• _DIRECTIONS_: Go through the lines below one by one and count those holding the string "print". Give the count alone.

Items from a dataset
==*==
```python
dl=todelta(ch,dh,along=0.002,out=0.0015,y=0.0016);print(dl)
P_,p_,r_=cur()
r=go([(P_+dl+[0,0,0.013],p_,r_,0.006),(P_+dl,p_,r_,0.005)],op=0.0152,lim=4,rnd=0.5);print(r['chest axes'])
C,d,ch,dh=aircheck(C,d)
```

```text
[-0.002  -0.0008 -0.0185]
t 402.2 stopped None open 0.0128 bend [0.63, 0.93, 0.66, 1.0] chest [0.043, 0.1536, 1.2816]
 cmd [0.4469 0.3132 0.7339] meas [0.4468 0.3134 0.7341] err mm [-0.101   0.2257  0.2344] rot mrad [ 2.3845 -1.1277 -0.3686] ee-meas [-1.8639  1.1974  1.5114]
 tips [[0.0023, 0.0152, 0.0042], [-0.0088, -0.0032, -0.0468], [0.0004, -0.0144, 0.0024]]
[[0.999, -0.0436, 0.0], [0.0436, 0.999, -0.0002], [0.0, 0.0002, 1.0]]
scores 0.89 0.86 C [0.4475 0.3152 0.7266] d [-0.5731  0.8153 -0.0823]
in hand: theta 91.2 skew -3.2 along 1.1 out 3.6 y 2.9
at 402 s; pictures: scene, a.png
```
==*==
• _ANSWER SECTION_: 2